Undercrank Productions has released two DVDs of THE MISHAPS OF MUSTY SUFFER. This DVD set features over a dozen Musty Suffer shorts, preserved by the Library of Congress. These films have been virtually unseen for almost a century. Silent film comedy has some basis in reality. Chaplin often centered his films on real life situations such as poverty and abuse. Keaton, in films like THE GENERAL, would mold comedy around detailed historic recreations. Musty Suffer lives in a world that belongs in a crazy, booze-induced slapstick dream. This means Musty Suffer is a silent movie comic well worth catching up with.

Musty’s first film was a five-reel feature titled KEEP MOVING in 1915. After a preview screening, producer George Kleine cut the film down to a series of shorts. In this film, the King and Queen of Blunderland roller-skate to their throne where a Fairy Godfather sends their child into the real world. Supplied with a mansion, the child (Musty) bathes in beer, and soon winds up in front of a firing squad where cannonballs bounce off his chest. Musty is then kidnapped and forced to fight the champion, Willie Work. This crazy adventure gets even wilder.

In STRICTLY PRIVATE (1916), a horse begins to follow Musty around. This horse is clearly two men in a horse outfit. Wishing for some quick riches, Musty calls upon his Fairy Godfather.

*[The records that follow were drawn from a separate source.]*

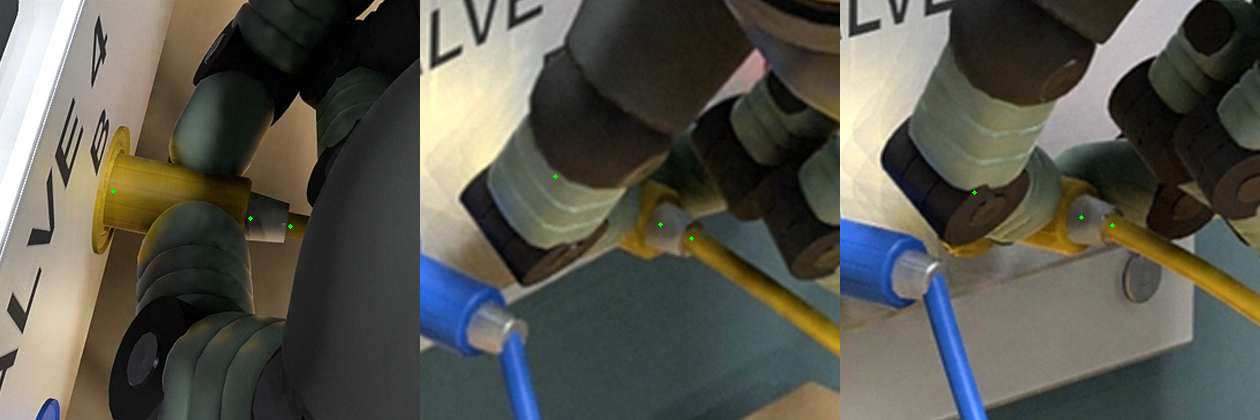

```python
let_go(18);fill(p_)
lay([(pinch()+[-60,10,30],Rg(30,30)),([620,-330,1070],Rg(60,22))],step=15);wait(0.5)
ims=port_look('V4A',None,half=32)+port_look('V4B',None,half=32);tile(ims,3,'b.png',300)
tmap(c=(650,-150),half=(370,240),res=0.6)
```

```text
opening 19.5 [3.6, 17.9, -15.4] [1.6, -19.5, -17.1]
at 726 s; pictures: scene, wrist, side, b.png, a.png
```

The Fairy Godfather, a tramp hobo with beard grizzle and a magic wand, appears and magically conjures up a taxi carriage for Musty and his horse. (This skid-row fairy is in many Musty Suffer shorts) Musty’s biggest fare is a drunk who is driven all of about fifty feet to a nearby house. Musty gets the drunk into the house, up the stairs and through a door that leads to dead air. The drunk crashes to the ground outside and staggers to the carriage again. Musty and the drunk repeat this routine enough for Musty to have a good day in mythical taxi-land.

In MUSTY’S VACATION, (1917), Musty finds a book of free meal tickets for a local restaurant. Sadly, for poor Musty, the ticket book has a Photo I.D of the rightful owner, a man more handsome and taller than Musty. Musty goes through surreal plastic surgery and has his body stretched (to about eight foot high) in a steel foundry so he can match the photo and use the ticket.

In OUTS AND INS (1916) Musty works in an Automat where he punishes a shoplifter with arms about seven feet long by chopping off his hand and throwing him down a chute leading to a cement mixer type of machine.

The films have an upbeat musical score by Ben Model, who produced and authored the DVD set. The DVD comes with an informative and entertaining booklet written by film historian Steve Massa. The booklet spells out Harry Watson’s career and the history of what became of the Musty Suffer shorts over time. Watching Musty Suffer, you see where comedy producers like Hal Roach got a slew of ideas. Often imitated, Musty Suffer remains a unique original.